Quadrant I Triangle : (4, 6) , (7, 6), (2, 3)
Quadrant III Triangle : (-6, -2), (-4, -5), (-1,-5)
What is the sequence of transformations needed to move triangle ABC to triangle EGH to show that the triangles are congruent?
(1 point)
reflection over the x-axis, then a translation of (blank)
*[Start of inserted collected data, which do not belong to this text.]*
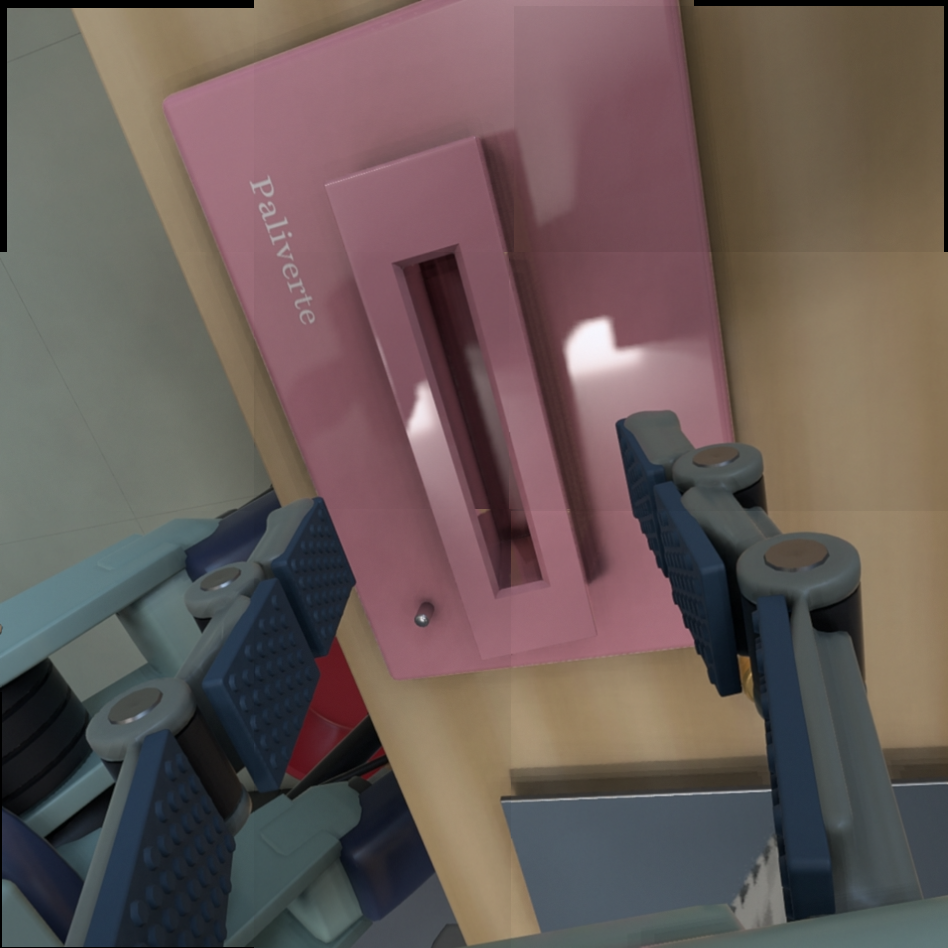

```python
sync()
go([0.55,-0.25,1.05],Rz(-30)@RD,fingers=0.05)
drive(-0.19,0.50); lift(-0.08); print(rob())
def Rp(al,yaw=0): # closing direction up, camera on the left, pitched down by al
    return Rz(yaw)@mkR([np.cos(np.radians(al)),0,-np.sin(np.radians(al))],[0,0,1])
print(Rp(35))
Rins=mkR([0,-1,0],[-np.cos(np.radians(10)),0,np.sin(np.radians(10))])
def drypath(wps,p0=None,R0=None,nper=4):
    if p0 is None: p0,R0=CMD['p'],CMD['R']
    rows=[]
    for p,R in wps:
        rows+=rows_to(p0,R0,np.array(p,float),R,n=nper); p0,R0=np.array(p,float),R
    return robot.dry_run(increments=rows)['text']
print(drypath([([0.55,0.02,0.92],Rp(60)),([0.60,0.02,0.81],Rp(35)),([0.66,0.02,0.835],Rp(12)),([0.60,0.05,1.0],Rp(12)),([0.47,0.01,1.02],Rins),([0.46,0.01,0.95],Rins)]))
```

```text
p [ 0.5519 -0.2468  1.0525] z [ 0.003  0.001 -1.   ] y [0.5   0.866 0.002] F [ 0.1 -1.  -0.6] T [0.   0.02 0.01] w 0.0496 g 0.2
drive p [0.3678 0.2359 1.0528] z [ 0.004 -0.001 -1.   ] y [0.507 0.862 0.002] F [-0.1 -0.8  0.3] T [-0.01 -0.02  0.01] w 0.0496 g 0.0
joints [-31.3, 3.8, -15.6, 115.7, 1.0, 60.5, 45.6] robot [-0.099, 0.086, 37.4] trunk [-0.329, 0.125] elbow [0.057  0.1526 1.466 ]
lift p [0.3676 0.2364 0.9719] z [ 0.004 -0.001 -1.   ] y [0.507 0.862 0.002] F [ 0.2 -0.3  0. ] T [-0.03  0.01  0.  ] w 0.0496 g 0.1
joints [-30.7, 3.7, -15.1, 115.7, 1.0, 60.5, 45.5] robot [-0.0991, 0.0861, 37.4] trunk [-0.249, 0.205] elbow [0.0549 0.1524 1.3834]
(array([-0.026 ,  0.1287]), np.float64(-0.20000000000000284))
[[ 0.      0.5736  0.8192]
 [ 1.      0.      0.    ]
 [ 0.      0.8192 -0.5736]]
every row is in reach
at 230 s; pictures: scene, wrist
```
To move triangle ABC to triangle EGH, we need to perform the following transformations:
1) Reflection over the x-axis.
After reflecting triangle ABC over the x-axis, we get the new triangle A'B'C' with vertices A' (4, -6), B' (7, -6), and C' (2, -3).
2) Translation.
To translate triangle A'B'C' to triangle EGH, we need to find the vector that represents the translation from A'B'C' to EGH. We can do this by subtracting the coordinates of a corresponding vertex on A'B'C' from the coordinates of the corresponding vertex on EGH. Let's take vertex A' and vertex E as corresponding vertices:
Vector translation = E - A' = (-6, -2) - (4, -6)
= (-6 - 4, -2 - (-6))
= (-10, 4)
Therefore, the sequence of transformations needed is:
Reflection over the x-axis, then a translation of vector (-10, 4).